Une approche stratifiée par le risque - sur le modèle des scores NNIS (National Nosocomial Infections Surveillance) ou ASA déjà utilisés en anesthésiologie - permettrait de concentrer l'utilisation des fils enduits là où le bénéfice est maximal, et de préserver leur efficacité en limitant l'exposition globale. C'est ce que l'on appelle en pharmacologie le principe de stewardship antimicrobien, appliqué ici à un biocide.
L'éco-conception en santé : une exigence qui arrive
Le rapport Edwards et al. (2023) cité dans l'avis SF2H souligne un aspect souvent négligé : les fils enduits de triclosan permettent des économies estimées à 13,63 £ par patient en coûts de soins évités, et l'étude suggère des avantages environnementaux potentiels liés à la réduction du nombre d'infections et donc de traitements supplémentaires.

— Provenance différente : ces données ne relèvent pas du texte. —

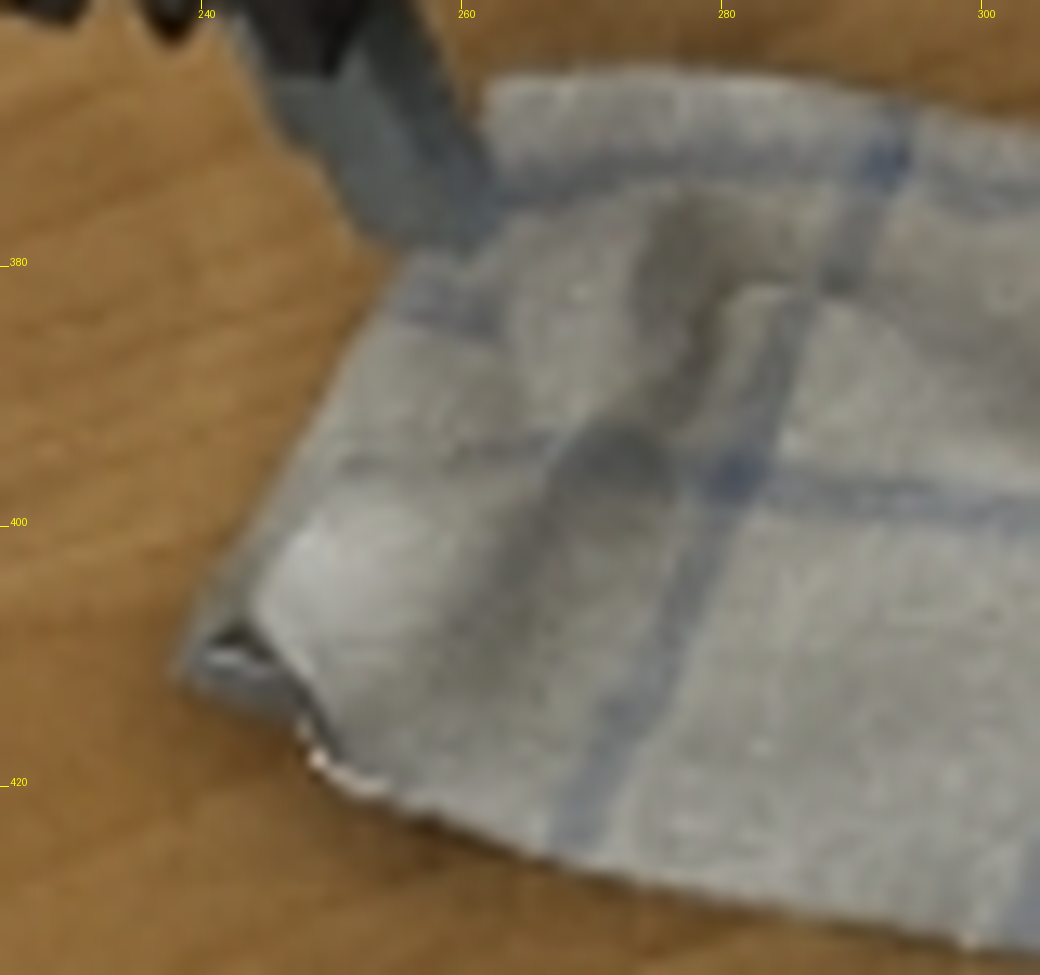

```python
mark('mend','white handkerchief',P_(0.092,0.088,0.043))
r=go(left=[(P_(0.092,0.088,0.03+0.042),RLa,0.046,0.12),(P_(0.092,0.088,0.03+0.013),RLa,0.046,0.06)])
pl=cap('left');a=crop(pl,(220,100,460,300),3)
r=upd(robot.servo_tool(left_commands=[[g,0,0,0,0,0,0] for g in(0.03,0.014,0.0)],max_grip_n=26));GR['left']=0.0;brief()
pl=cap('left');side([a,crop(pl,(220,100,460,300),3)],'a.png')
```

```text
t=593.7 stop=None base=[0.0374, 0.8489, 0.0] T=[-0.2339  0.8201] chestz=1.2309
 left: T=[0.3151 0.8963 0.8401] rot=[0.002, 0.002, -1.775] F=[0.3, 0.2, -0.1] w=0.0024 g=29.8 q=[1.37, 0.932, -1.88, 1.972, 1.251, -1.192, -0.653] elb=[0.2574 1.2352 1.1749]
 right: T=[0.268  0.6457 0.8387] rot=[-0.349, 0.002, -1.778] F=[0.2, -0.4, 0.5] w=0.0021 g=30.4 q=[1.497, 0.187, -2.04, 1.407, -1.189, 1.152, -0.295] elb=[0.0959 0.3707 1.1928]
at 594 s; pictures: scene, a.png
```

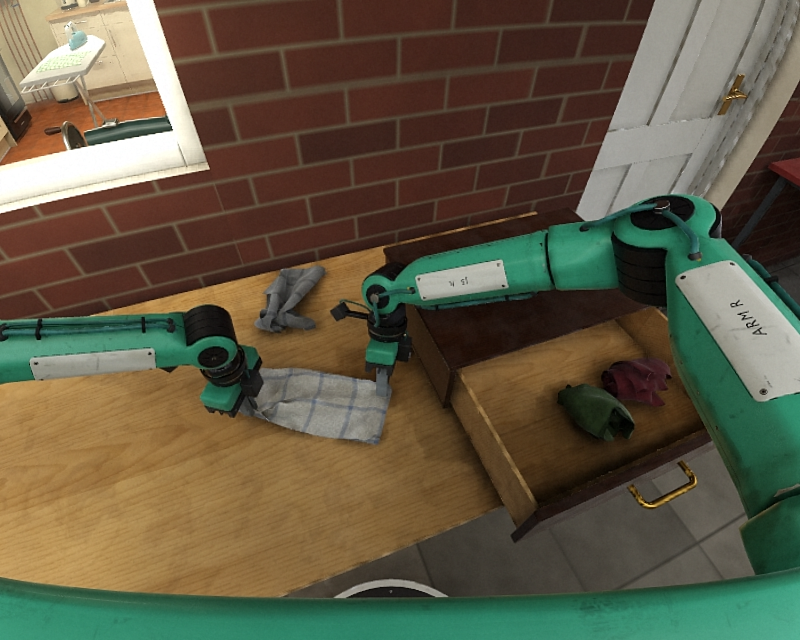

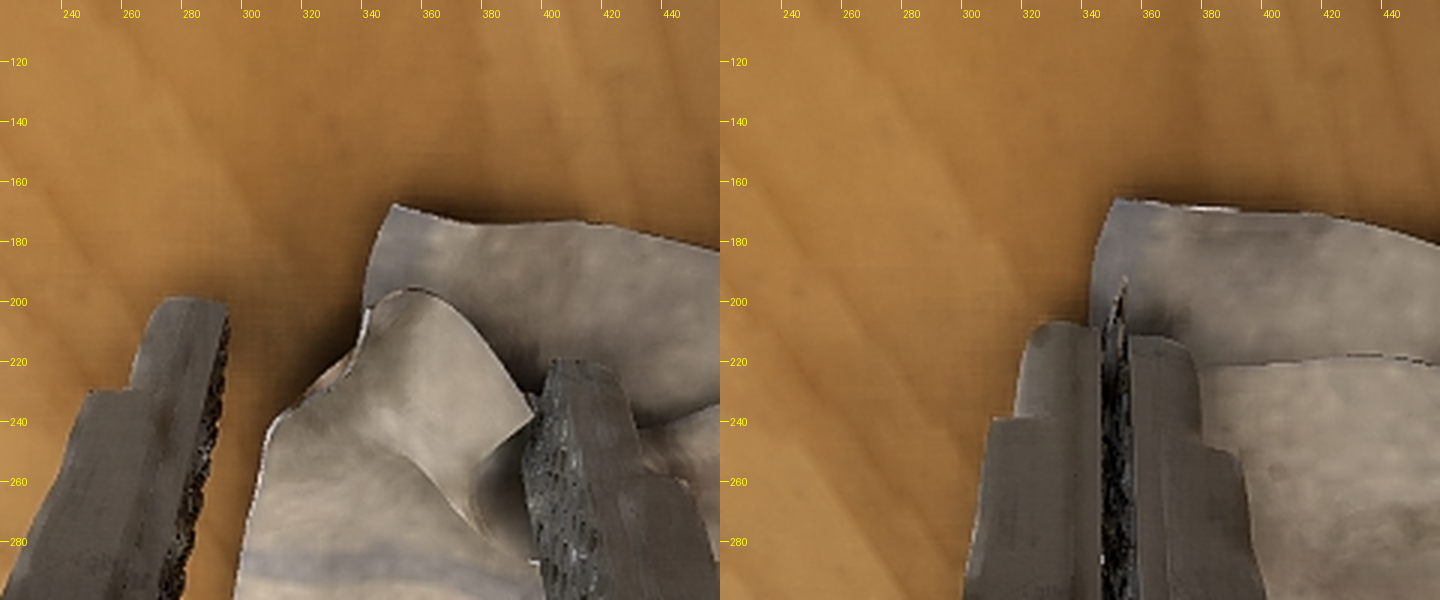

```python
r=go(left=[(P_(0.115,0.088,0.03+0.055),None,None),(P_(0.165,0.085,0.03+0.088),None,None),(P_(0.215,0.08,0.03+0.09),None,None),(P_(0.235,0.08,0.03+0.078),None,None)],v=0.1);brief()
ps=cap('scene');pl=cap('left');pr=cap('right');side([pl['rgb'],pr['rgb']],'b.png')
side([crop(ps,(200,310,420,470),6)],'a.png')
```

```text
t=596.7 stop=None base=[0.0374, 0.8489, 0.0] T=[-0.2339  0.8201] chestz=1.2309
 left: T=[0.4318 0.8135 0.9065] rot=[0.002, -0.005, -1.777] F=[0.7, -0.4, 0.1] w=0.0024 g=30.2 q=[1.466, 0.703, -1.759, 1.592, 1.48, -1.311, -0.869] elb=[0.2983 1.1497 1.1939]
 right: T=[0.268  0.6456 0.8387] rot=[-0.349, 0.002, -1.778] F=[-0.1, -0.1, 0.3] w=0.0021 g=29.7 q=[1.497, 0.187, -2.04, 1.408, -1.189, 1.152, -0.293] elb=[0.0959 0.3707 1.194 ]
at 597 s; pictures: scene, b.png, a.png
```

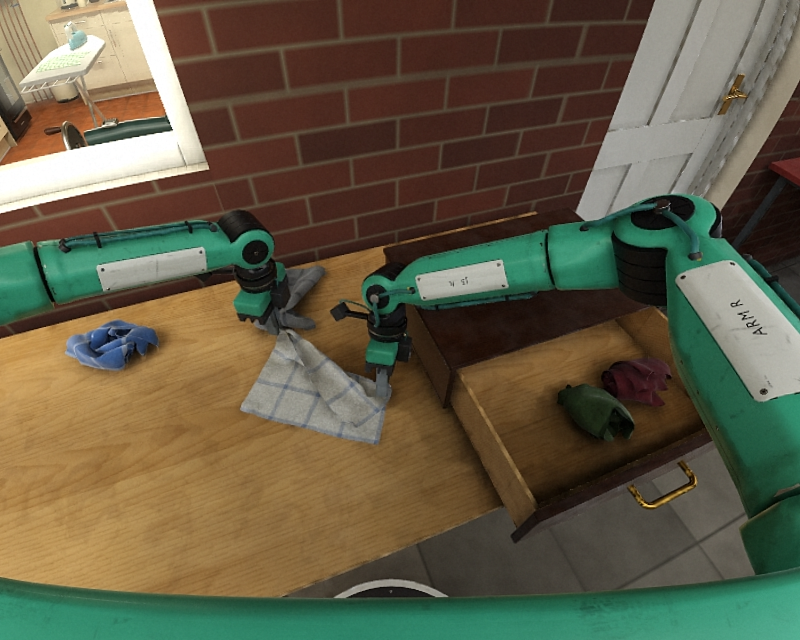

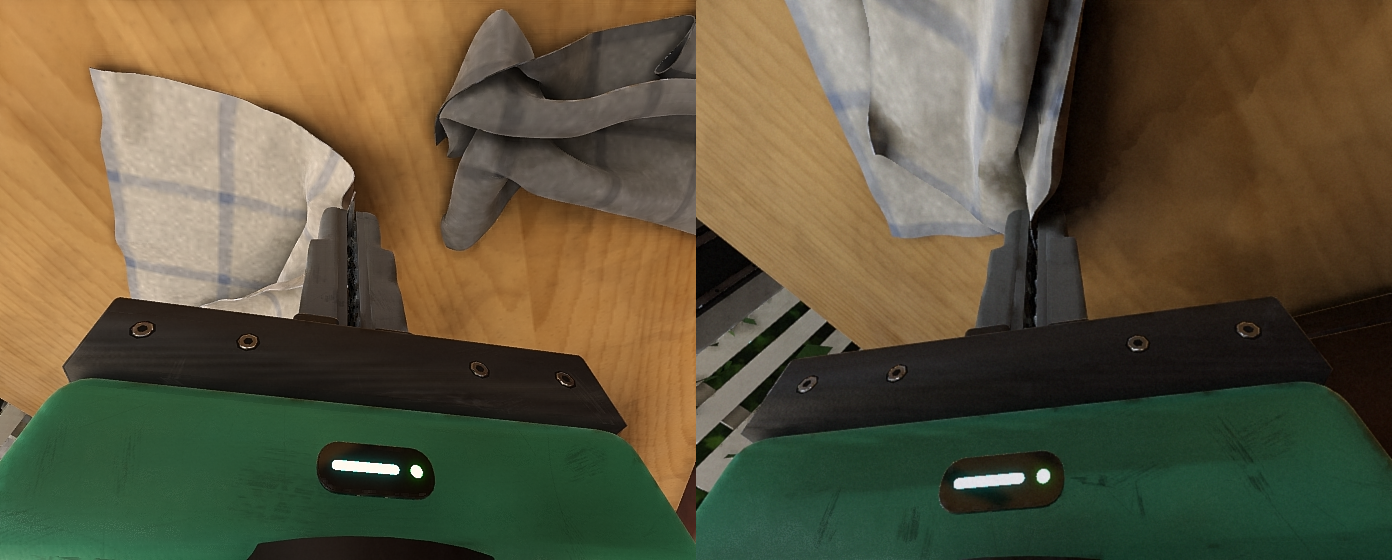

C'est un argument sérieux. Mais il ne prend pas en compte le coût environnemental de la production, de la distribution et de l'élimination des fils enduits eux-mêmes, ni la contribution de leur usage massif à la contamination des milieux aquatiques. Une éco-conception structurée - telle que la préconise l'approche "One Health" adoptée par l'Assemblée générale des Nations Unies en 2024 - devrait intégrer simultanément le bénéfice clinique individuel, l'impact sur les résistances bactériennes à l'échelle populationnelle, et l'empreinte environnementale du dispositif sur l'ensemble de son cycle de vie.
Aucune de ces dimensions n'est absente de l'avis SF2H , elles y sont toutes mentionnées. Mais elles n'ont pas le même poids dans la balance finale qui aboutit à une recommandation forte et non stratifiée.
Ce que nous vous proposons de retenir
Cet article ne plaide pas contre les fils enduits de triclosan. Quand un patient obèse morbide doit subir une chirurgie colorectale, ou quand une femme diabétique accouche par césarienne en urgence, le bénéfice de ces fils est réel, documenté, et cliniquement pertinent. Il serait irresponsable de le nier.
Ce que nous plaidons, c'est pour une utilisation raisonnée, éclairée et stratifiée :
Réserver en priorité ces fils aux patients à risque élevé d'ISO, identifiés sur des critères cliniques validés.
Développer des outils de stratification du risque intégrés aux protocoles opératoires.
Mettre en place une surveillance épidémiologique spécifique de l'impact des fils enduits de triclosan sur les profils de résistance bactérienne dans les services de chirurgie.
Intégrer systématiquement la dimension environnementale dans les études médico-économiques des dispositifs médicaux contenant des biocides.
La SF2H a fait un travail sérieux, méthodologiquement rigoureux, et scientifiquement honnête sur ses limites. La recommandation qu'elle produit est défendable. Mais une recommandation scientifique n'est pas un blanc-seing opérationnel. Entre "efficace" et "systématique", il y a un espace de décision clinique et éthique que chaque chirurgien, chaque établissement, chaque responsable de politique de soins a la responsabilité d'occuper.
Soigner mieux, oui. Mais aussi et c'est une exigence de notre époque soigner de façon cohérente avec les défis que nous laisserons à ceux qui nous suivent.
Sources principales : Avis SF2H, janvier 2026 (Hygiènes, vol. XXXIII, n°6) ; OMS, Liste des agents pathogènes prioritaires 2024 ; Académie nationale de Pharmacie, Médicaments et environnement, 2019 ; Yang et al., Nature Communications, 2024 ; Wilkinson et al., PNAS, 2022 ; MSF, Antibiorésistance : une priorité de santé mondiale, 2026.
RSE4LIFE est un espace de réflexion indépendant sur les enjeux de santé, d'environnement et de responsabilité sociale. Cet article n'est pas un avis médical.